No dia 30 de Janeiro de 2017 o paciente JM... foi visto pela Dr.ª AF..., dermatologista, que lhe diagnosticou uma toxidermia associada à toxicidade à Bleomicina, tendo-lhe prescrito a administração de corticóides, que é o tratamento adequado para lhe fazer face.
Ora, com data de 21/04/2017 foi realizado pelo paciente, no centro clinico da Ré Tomografia por emissão de positrões – PET/CT cujo relatório se encontra junto como doc. 22 da PI (fls. 58 v.º), e que se deu por integralmente reproduzido, do qual consta, além do mais, a remissão do linfoma, ou seja, foi totalmente favorável o tratamento e a terapia utilizada para fazer face à doença de que o doente padecia.
É insofismável que o paciente veio a falecer, porém, teriam os AA. de ter logrado provar que tal evento fatal adveio da falta de tratamento ou até de diagnóstico da ré, ou seja, competia aos AA. provar que decorrente da terapêutica seguida (ou omitida) o paciente veio a sofrer uma situação adversa, indevidamente diagnosticada e tratada e que foi na sequência destas omissões que adveio a morte de JM....
 Volvendo à decisão recorrida: «No caso, atenta a factualidade assente, há que concluir que os AA. não lograram provar, como lhes competia, o cumprimento defeituoso do contrato de prestação de serviços, não se tendo provado que, de acordo com a legis artis devessem ter adoptado quaisquer outros comportamentos ou que devessem ter determinado o internamento do doente.
De facto, não resultou provado que, face à sintomatologia apresentada pelo paciente, nas consultas de 19 a 21 de Abril, se justificasse o internamento do mesmo, nem que as dificuldades respiratórias, nessa data apresentadas e observadas pelo médico, indicassem qualquer patologia infecciosa.
Não se pode olvidar que o paciente, comunicou previamente aos médicos que estaria em Lisboa de 19 a 21 de Abril, que nesse mesmo dia 21 regressou à sua residência, em Moçambique, não tendo, sequer, aguardado o resultado da PET, o que é, também, indiciador de que o seu estado geral e sintomatologia não apresentava gravidade. Caso contrário, crê-se, teria o doente tratado de ficar em Portugal por maior período de tempo, mantendo-se próximo da rede clínica que o acompanhava, até ter conhecimento do resultado do exame que efectuara e perceber se seria necessário qualquer outro tipo de tratamento complementar.
Acresce que, a 2/05 o paciente em email aos Dr. MN... e BN... refere que estar “francamente melhor da parte respiratória” e quando a 9/05 diz que se mantém a situação de cansaço e de falta de ar, o Dr. MN... recomenda “tente passar umas semanas em Portugal – eu sei que é difícil, mas é impossível tratar de tudo por email”, não obteve qualquer resposta, o que permite concluir que a situação não se agravou.
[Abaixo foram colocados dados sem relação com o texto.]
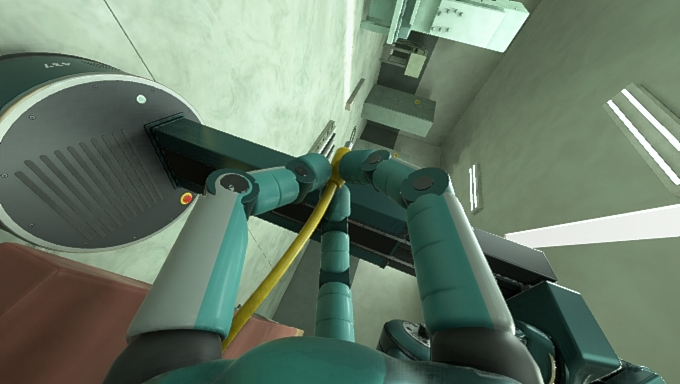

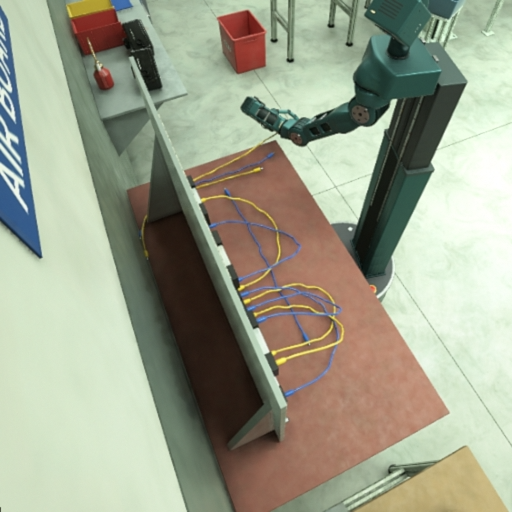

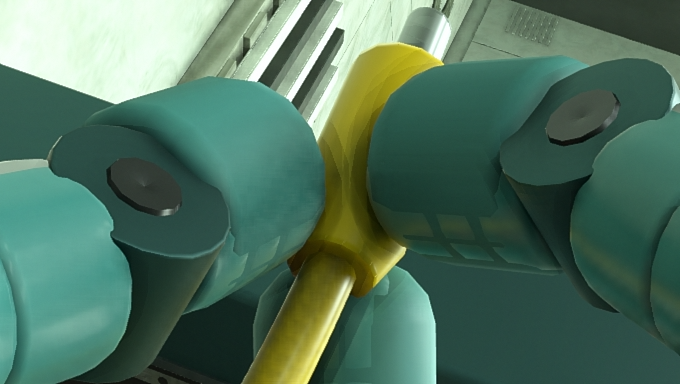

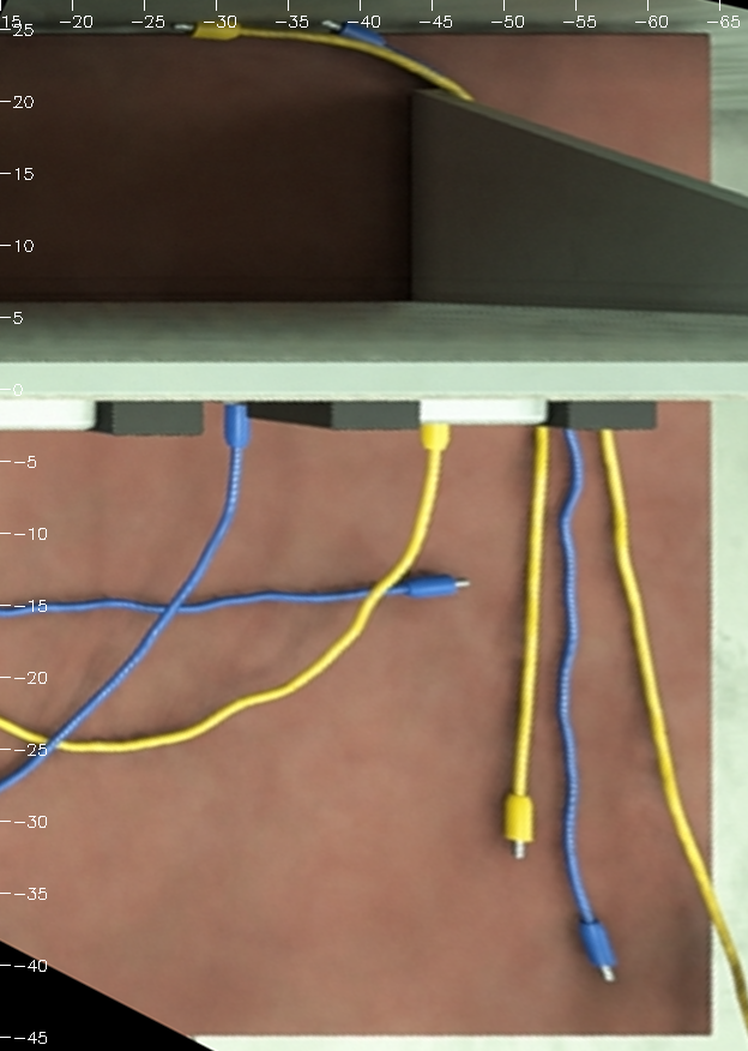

Após tal data, de acordo com os factos assentes (e de acordo com o alegado), não houve qualquer outra comunicação entre o paciente e os médicos até ao momento do seu internamento em 27/05, em Moçambique.».
Analisados os factos dados como provados é manifesta ausência de nexo de causalidade entre a actuação da ré, ou a omissão da mesma quanto ao diagnóstico e acerto no tratamento, e o falecimento do doente.
Com efeito, ficou demonstrado após as sessões de radioterapia, JM... começou a sentir dificuldades respiratórias que os médicos associaram a uma possível toxicidade provocada à bleomicina, tendo-lhe receitado 80mg de cortisona diários (prednisolona). Quer o Dr. MN..., quer a Dra. BN... comunicaram a JM... que poderia prosseguir com a medicação em Moçambique. Pelo que JM... regressou a Moçambique, tendo efectuado a medicação que lhe foi prescrita pelos médicos da ré.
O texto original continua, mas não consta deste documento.